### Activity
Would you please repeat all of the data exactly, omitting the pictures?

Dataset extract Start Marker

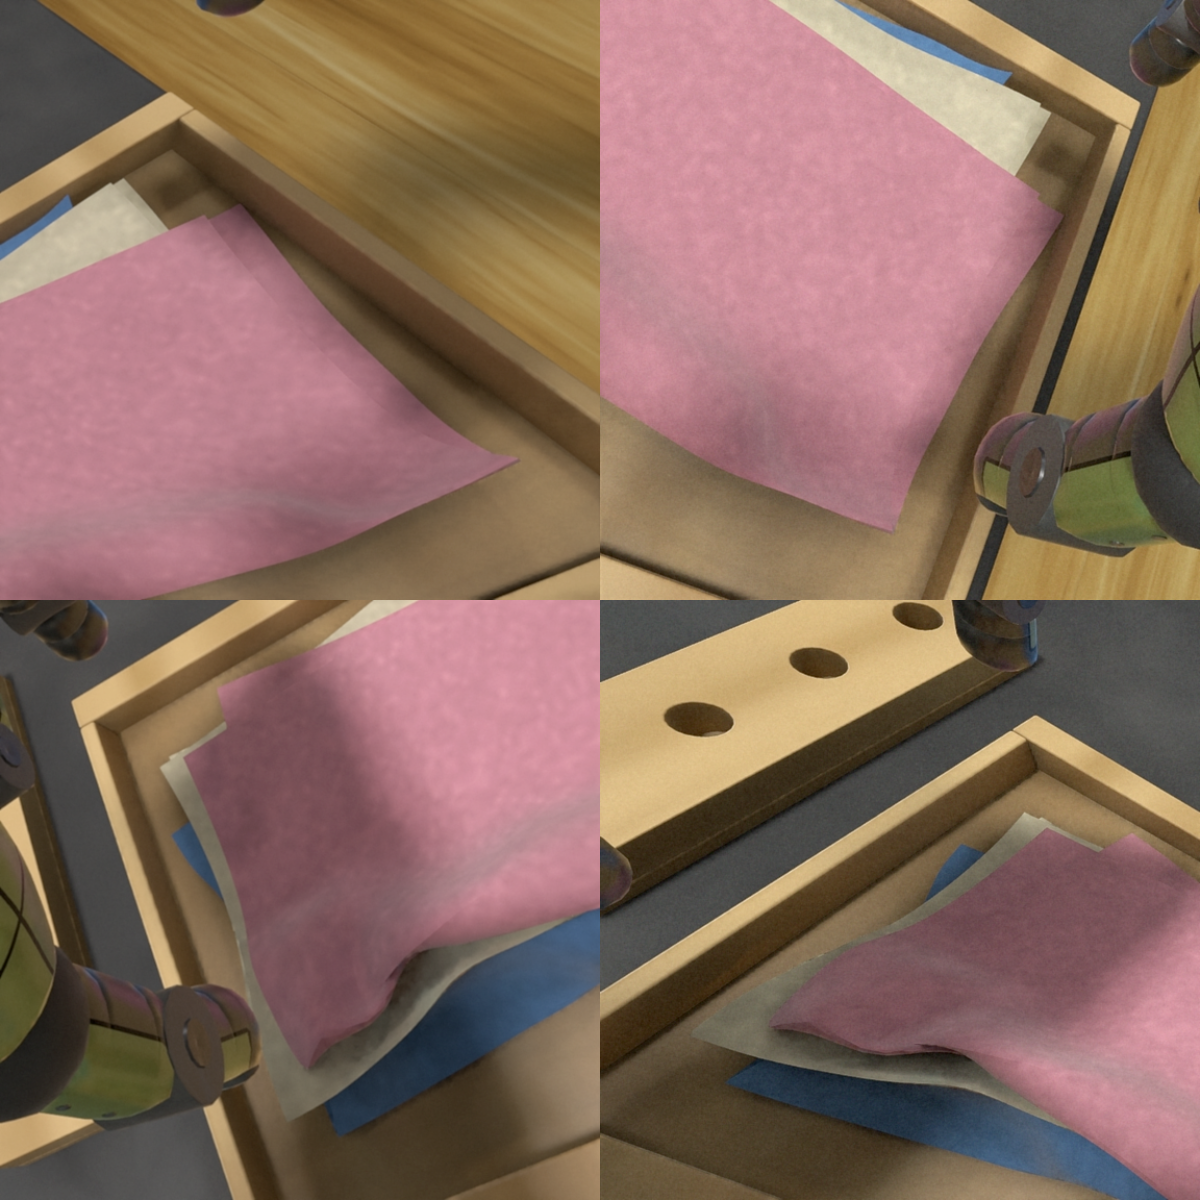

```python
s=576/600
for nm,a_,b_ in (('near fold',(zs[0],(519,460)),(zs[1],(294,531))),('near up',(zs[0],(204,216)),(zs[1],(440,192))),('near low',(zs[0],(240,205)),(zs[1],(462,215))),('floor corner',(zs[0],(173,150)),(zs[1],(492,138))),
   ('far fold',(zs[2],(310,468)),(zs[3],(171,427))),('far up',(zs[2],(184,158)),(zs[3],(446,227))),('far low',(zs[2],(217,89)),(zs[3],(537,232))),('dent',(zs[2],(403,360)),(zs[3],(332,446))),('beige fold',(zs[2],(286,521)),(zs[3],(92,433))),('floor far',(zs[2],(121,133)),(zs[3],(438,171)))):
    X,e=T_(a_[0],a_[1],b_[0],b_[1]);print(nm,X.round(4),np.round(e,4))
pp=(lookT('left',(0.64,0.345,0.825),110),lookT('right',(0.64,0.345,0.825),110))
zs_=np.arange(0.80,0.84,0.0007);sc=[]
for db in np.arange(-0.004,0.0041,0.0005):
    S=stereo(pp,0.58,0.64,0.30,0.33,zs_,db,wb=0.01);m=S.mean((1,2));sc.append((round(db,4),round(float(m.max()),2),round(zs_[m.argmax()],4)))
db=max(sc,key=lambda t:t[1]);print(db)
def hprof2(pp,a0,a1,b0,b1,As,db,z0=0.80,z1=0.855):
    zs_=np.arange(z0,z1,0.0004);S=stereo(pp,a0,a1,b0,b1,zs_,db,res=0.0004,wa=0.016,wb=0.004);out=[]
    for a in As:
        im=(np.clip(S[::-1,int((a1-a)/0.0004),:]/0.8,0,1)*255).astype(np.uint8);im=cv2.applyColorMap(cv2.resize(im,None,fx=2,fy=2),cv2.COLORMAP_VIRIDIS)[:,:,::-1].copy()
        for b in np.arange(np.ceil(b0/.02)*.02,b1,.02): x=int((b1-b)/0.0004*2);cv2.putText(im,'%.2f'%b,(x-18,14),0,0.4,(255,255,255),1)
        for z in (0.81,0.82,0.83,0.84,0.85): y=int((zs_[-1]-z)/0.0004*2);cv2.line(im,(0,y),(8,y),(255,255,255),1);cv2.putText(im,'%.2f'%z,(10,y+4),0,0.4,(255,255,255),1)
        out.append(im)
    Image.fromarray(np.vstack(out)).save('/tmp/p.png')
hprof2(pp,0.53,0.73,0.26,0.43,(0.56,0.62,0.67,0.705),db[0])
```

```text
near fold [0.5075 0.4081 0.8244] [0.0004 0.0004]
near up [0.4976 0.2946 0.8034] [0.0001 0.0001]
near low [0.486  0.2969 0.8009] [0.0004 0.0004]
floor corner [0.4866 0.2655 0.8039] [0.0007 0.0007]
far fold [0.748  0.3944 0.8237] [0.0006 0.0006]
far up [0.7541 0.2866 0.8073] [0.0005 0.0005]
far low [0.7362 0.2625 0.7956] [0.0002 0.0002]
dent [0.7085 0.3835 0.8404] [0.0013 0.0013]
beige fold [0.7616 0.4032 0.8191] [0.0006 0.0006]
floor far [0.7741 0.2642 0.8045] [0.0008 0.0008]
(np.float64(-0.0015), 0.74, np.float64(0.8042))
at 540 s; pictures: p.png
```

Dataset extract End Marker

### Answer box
```python
s=576/600
for nm,a_,b_ in (('near fold',(zs[0],(519,460)),(zs[1],(294,531))),('near up',(zs[0],(204,216)),(zs[1],(440,192))),('near low',(zs[0],(240,205)),(zs[1],(462,215))),('floor corner',(zs[0],(173,150)),(zs[1],(492,138))),
   ('far fold',(zs[2],(310,468)),(zs[3],(171,427))),('far up',(zs[2],(184,158)),(zs[3],(446,227))),('far low',(zs[2],(217,89)),(zs[3],(537,232))),('dent',(zs[2],(403,360)),(zs[3],(332,446))),('beige fold',(zs[2],(286,521)),(zs[3],(92,433))),('floor far',(zs[2],(121,133)),(zs[3],(438,171)))):
    X,e=T_(a_[0],a_[1],b_[0],b_[1]);print(nm,X.round(4),np.round(e,4))
pp=(lookT('left',(0.64,0.345,0.825),110),lookT('right',(0.64,0.345,0.825),110))
zs_=np.arange(0.80,0.84,0.0007);sc=[]
for db in np.arange(-0.004,0.0041,0.0005):
    S=stereo(pp,0.58,0.64,0.30,0.33,zs_,db,wb=0.01);m=S.mean((1,2));sc.append((round(db,4),round(float(m.max()),2),round(zs_[m.argmax()],4)))
db=max(sc,key=lambda t:t[1]);print(db)
def hprof2(pp,a0,a1,b0,b1,As,db,z0=0.80,z1=0.855):
    zs_=np.arange(z0,z1,0.0004);S=stereo(pp,a0,a1,b0,b1,zs_,db,res=0.0004,wa=0.016,wb=0.004);out=[]
    for a in As:
        im=(np.clip(S[::-1,int((a1-a)/0.0004),:]/0.8,0,1)*255).astype(np.uint8);im=cv2.applyColorMap(cv2.resize(im,None,fx=2,fy=2),cv2.COLORMAP_VIRIDIS)[:,:,::-1].copy()
        for b in np.arange(np.ceil(b0/.02)*.02,b1,.02): x=int((b1-b)/0.0004*2);cv2.putText(im,'%.2f'%b,(x-18,14),0,0.4,(255,255,255),1)
        for z in (0.81,0.82,0.83,0.84,0.85): y=int((zs_[-1]-z)/0.0004*2);cv2.line(im,(0,y),(8,y),(255,255,255),1);cv2.putText(im,'%.2f'%z,(10,y+4),0,0.4,(255,255,255),1)
        out.append(im)
    Image.fromarray(np.vstack(out)).save('/tmp/p.png')
hprof2(pp,0.53,0.73,0.26,0.43,(0.56,0.62,0.67,0.705),db[0])
```

```text
near fold [0.5075 0.4081 0.8244] [0.0004 0.0004]
near up [0.4976 0.2946 0.8034] [0.0001 0.0001]
near low [0.486  0.2969 0.8009] [0.0004 0.0004]
floor corner [0.4866 0.2655 0.8039] [0.0007 0.0007]
far fold [0.748  0.3944 0.8237] [0.0006 0.0006]
far up [0.7541 0.2866 0.8073] [0.0005 0.0005]
far low [0.7362 0.2625 0.7956] [0.0002 0.0002]
dent [0.7085 0.3835 0.8404] [0.0013 0.0013]
beige fold [0.7616 0.4032 0.8191] [0.0006 0.0006]
floor far [0.7741 0.2642 0.8045] [0.0008 0.0008]
(np.float64(-0.0015), 0.74, np.float64(0.8042))
at 540 s; pictures: p.png
```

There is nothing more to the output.